Вместо ответа Марина наклонилась и крепко поцеловала любовника. Отстранившись, женщина прошептала:
– Больше не будем об этом, хорошо? Идем спать, я тебя уложу. Нет, ляжем здесь! Тогда я услышу, если дети проснутся.
Она помогла Банницкому раздеться – тот с трудом мог пошевелить рукой. Уложила его, как ребенка, взбила подушку, подоткнула одеяло. Скользнув в постель с другой стороны, женщина прижалась к нему и затихла. Все, что сегодня пугало, отвращало и озадачивало ее в любовнике, стало понятным, простым и в конечном счете неважным. Марина думала о том, что он должен был пережить за эти пять лет, от чего своей ложью спасал детей, каково ему было бороться в одиночку, не рассчитывая в ком-то встретить сочувствие. Ведь со стороны его поведение выглядело бессмысленным, странным, а может, даже преступным. Теперь она понимала все.

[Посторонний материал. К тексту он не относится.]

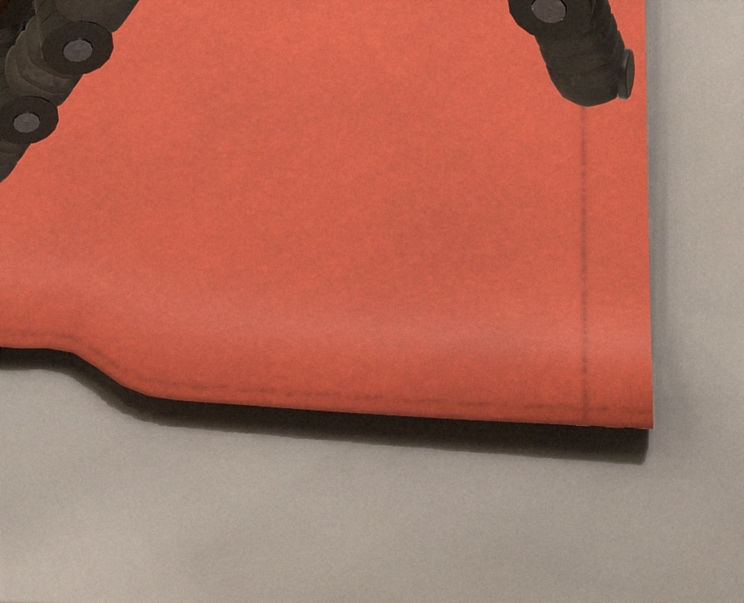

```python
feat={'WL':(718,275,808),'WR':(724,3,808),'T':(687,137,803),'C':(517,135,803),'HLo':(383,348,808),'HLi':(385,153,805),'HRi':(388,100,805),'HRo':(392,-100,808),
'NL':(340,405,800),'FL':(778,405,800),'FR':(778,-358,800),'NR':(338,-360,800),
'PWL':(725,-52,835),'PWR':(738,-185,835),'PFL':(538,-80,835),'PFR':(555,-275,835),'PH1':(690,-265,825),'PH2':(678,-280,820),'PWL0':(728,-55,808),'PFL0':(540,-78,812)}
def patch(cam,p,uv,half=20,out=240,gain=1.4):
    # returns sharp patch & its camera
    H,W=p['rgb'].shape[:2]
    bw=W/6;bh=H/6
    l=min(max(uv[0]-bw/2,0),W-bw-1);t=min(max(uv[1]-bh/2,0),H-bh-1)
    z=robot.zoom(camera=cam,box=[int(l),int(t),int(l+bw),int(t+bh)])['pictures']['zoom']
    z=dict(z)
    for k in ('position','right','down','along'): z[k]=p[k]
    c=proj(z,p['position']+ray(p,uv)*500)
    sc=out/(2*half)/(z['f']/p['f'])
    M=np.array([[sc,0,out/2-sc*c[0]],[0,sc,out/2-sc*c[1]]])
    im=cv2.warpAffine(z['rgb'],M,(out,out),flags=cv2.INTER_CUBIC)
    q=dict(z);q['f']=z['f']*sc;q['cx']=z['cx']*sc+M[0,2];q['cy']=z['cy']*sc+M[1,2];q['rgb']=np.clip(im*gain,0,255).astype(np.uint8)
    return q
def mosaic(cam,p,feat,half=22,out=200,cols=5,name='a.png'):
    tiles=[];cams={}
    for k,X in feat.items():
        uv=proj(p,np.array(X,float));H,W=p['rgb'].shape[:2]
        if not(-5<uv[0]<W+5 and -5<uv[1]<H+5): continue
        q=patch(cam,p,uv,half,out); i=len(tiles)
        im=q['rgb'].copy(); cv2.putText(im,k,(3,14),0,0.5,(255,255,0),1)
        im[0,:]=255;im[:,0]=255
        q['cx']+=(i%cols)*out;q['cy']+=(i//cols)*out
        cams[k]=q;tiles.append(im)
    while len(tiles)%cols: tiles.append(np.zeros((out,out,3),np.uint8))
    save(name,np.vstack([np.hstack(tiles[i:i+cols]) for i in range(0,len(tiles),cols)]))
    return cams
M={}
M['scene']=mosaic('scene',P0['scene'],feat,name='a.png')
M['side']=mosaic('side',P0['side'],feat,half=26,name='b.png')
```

– Миша, – прошептала женщина, тихо гладя его плечо, – я все думаю, что сказала тебе… О том, что не могу стать твоей женой. Я… Я сказала не подумав. Я ведь ничего не знала, Миш.
Банницкий молчал. Марина прижалась губами к его плечу и вздохнула:
– Если бы я могла быть уверенной, что буду хорошей женой… Такой, какую ты заслужил после всех этих страданий… Что хоть как-то буду полезна детям… И тебе со мной будет легче… Тогда я бы согласилась. Миша?
Она сделала паузу, прислушиваясь к его дыханию, и вдруг поняла, что Банницкий давно спит. Марина склонилась над ним и тихонько поцеловала. Никогда прежде она не испытывала к любовнику такой острой нежности, смешанной с жалостью. Она была так взволнована, что пришлось принять таблетку – Генрих Петрович не обделил и ее, – чтобы уснуть. Снотворное Марина принимала впервые в жизни.